AL: I don’t know if I would or wouldn’t have. I’ve got a lot of respect, obviously, for her, for Sally Bagshaw. I do think that as we saw in the results of the election that the city wants a change in leadership, that new and younger candidates did very well in the city of Seattle and I think people want they want a new direction.
RC: There’s a narrative building in this election cycle of “progressive versus business candidate.” How do you frame this election, and what are people choosing between when they vote for you or Jim Pugel?
AL: What we keep hearing is that people want a responsive City Council. They want a City Council that’s focused on the essential charter services of the government, on parks, on community centers, on library hours, on public safety and police protection. These are the issues that the voters really care about and having a City Council that is going to be responsive and responsive to constituent concerns.

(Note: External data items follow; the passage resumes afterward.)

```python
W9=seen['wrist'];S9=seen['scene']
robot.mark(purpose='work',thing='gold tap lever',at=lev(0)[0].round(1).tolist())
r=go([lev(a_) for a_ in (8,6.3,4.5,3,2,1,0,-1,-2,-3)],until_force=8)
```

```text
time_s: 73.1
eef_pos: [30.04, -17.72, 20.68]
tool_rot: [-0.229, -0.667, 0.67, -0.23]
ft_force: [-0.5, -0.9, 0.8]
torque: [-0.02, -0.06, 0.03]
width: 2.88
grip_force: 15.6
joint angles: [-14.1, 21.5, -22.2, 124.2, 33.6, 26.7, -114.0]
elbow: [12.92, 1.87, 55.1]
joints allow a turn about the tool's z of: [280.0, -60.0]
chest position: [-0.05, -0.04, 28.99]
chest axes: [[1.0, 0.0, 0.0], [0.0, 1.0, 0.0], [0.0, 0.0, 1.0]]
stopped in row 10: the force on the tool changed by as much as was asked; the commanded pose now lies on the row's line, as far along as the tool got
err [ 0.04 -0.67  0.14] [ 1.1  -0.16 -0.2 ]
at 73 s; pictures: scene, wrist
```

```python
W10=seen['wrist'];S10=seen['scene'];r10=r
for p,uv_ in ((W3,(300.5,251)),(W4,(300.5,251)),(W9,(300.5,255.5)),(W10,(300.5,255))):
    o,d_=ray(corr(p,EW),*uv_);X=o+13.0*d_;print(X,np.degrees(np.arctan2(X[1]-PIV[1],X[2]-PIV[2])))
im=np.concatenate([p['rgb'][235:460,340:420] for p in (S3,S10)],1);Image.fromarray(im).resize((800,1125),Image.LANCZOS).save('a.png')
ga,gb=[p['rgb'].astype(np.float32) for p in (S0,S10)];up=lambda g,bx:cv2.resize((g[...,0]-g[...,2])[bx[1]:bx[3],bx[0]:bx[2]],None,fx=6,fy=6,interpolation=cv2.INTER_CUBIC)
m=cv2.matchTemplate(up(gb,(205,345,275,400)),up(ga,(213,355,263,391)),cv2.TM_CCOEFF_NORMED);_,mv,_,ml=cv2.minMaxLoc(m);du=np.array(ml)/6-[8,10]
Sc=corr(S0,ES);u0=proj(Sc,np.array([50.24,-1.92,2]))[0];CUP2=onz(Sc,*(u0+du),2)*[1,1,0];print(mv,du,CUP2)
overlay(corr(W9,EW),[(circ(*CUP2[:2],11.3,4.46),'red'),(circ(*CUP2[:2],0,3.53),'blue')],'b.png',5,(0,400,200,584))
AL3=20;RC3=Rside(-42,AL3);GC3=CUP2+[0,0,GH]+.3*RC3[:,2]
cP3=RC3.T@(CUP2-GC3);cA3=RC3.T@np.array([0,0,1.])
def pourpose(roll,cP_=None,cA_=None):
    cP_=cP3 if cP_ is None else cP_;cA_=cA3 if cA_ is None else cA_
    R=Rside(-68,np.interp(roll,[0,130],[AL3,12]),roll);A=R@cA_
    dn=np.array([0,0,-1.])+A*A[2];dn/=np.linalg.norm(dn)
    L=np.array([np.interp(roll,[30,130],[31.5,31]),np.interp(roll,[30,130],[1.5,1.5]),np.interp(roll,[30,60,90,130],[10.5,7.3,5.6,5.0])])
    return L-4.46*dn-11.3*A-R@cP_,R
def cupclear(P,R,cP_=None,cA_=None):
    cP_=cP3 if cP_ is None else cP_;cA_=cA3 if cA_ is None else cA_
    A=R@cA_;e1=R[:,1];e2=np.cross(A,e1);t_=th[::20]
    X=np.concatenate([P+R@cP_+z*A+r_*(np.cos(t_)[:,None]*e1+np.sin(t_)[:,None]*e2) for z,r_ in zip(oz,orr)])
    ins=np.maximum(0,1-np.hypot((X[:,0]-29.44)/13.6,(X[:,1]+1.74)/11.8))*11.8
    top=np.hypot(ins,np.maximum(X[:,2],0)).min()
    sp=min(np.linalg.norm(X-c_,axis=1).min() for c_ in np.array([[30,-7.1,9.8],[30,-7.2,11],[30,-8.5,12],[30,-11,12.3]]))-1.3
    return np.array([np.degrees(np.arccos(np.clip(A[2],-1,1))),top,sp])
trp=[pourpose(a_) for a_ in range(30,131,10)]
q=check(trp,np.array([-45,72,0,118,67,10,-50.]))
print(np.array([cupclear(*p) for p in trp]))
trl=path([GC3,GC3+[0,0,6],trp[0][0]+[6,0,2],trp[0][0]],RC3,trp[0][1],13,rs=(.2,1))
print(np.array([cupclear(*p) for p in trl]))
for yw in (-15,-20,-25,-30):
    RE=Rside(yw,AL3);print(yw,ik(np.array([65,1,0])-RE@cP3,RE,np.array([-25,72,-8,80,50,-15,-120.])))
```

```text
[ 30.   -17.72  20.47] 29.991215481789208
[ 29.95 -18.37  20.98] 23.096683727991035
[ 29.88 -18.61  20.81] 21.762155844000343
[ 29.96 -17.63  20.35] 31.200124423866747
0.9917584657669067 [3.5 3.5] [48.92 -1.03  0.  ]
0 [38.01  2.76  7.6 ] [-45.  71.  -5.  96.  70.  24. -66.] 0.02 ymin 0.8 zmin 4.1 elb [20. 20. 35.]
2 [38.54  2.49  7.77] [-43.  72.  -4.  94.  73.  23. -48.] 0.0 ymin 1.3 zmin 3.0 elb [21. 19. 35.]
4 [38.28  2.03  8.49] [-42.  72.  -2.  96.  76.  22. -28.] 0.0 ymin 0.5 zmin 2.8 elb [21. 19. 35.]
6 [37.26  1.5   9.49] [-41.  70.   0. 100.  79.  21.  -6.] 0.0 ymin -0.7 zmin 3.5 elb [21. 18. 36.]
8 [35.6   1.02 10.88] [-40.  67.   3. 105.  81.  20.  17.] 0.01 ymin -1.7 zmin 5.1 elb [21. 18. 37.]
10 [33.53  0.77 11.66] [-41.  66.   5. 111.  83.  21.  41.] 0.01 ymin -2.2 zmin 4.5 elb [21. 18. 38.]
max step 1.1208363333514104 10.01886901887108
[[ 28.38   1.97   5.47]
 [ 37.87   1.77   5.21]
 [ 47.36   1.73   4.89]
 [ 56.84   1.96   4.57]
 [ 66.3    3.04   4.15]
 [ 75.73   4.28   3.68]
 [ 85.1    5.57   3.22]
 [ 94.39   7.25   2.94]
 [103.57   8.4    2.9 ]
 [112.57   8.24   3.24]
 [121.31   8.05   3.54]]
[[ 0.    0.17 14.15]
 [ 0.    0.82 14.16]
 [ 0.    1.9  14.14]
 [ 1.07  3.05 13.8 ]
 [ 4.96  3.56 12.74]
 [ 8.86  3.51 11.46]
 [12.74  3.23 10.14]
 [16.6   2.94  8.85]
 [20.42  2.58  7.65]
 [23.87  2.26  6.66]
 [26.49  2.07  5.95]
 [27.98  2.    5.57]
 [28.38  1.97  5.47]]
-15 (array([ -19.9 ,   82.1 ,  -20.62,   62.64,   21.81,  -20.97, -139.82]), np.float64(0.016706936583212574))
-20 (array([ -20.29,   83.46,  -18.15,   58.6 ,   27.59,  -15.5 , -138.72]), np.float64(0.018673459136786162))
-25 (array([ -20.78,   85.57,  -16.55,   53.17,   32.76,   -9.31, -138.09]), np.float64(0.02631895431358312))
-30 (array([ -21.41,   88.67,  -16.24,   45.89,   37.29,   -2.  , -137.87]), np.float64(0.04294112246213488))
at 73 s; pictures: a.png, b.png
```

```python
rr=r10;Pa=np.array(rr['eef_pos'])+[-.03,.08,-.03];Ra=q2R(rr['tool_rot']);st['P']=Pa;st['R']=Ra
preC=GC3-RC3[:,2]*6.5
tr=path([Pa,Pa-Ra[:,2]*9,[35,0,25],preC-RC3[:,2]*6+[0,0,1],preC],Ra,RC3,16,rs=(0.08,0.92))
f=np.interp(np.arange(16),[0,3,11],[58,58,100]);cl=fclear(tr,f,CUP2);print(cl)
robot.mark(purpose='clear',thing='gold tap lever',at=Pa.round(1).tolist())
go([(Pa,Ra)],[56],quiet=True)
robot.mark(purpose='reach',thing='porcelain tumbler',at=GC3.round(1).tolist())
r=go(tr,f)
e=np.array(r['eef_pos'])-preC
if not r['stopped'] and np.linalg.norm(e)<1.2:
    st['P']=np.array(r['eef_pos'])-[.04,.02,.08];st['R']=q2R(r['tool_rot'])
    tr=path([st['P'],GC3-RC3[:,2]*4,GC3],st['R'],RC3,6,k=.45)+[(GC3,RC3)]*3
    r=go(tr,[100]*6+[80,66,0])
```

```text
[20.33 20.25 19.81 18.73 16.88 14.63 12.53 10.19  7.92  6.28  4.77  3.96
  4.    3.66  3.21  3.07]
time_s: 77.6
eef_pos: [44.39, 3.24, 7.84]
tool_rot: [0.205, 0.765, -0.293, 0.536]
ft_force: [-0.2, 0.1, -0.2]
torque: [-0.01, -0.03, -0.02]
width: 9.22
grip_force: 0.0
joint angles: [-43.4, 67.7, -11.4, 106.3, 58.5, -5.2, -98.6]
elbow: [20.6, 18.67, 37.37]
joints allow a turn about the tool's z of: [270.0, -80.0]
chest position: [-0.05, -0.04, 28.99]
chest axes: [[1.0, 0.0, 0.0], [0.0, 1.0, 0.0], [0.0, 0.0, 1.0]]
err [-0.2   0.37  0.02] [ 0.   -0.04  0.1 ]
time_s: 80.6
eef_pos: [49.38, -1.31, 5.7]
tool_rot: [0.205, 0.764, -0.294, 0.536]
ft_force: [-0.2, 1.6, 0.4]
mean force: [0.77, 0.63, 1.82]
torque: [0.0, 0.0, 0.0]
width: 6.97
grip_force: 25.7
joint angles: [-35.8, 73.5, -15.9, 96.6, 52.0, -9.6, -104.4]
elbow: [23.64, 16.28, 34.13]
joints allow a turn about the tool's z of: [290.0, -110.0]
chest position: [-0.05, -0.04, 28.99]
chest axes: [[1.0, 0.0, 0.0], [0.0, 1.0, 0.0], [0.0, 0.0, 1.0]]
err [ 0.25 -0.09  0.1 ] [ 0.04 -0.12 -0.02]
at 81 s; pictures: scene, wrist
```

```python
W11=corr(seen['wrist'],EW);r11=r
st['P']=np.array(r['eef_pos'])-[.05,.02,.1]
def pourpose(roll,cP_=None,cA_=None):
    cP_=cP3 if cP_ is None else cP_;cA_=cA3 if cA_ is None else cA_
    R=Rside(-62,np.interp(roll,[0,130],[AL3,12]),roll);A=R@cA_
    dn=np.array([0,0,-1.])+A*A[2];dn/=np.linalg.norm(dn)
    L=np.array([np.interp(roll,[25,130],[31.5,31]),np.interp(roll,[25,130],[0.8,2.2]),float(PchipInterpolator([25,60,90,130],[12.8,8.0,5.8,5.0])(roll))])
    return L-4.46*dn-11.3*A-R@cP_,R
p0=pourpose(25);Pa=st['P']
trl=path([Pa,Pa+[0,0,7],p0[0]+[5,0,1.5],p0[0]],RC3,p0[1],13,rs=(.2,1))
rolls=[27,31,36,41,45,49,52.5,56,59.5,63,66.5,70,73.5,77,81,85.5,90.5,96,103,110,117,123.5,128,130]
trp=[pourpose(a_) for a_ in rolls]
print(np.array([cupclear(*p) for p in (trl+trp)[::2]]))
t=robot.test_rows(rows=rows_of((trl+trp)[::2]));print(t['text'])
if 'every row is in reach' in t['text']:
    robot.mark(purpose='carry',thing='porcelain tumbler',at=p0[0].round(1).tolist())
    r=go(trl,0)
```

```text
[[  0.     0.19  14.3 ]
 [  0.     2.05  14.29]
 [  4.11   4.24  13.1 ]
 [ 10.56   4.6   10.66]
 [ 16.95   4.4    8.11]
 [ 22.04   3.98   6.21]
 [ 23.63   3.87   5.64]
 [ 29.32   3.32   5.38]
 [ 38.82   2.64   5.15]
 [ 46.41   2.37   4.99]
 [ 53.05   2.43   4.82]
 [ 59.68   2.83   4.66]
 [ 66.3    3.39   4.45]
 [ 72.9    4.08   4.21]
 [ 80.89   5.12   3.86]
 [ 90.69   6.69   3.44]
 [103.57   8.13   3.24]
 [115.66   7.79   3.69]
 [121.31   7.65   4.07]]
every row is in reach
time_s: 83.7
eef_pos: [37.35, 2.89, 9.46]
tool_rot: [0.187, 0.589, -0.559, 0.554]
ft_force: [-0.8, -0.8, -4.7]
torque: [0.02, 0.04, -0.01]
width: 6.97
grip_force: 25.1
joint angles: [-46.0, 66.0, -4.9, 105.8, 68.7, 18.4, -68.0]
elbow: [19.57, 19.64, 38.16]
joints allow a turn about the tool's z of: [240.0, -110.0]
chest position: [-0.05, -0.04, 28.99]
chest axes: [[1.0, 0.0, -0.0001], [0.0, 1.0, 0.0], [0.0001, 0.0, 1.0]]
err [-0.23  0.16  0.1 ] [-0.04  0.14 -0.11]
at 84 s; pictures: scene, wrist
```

You know, I don’t want to speak disparagingly of Jim in this race. I think I’ll just answer the question by talking about how I’m approaching it. I can promise the people of District 7 resolute attention to district details.
RC: What would be different if you replaced Bagshaw? Are there votes that you agreed or disagreed with?
AL: I didn’t agree early in her career with her vote for the aggressive solicitation ordinance. I think that something where I disagree with Councilmember Bagshaw on. Any situation that involves aggressive solicitation is probably going to be chargeable under some other offense if it’s serious enough to be considered a crime. It’ll be assault, it’ll be harassment. I do not think a separate criminal statute vaguely criminalizing aggressive solicitation would have made a considerable difference or a public safety impact to the people of Seattle.
Going forward, what we need to be doing is not so much looking at how can we expand the scope of some of these laws but how can we be more deliberate and more effective in our enforcement. You know I do support the emphasis patrols that the Mayor and City Council put out in the certain neighborhoods over the course of the summer. I think it had an effect, a deterrent effect on crimes of opportunity like car prowling or other like vehicle theft or package theft off of porches.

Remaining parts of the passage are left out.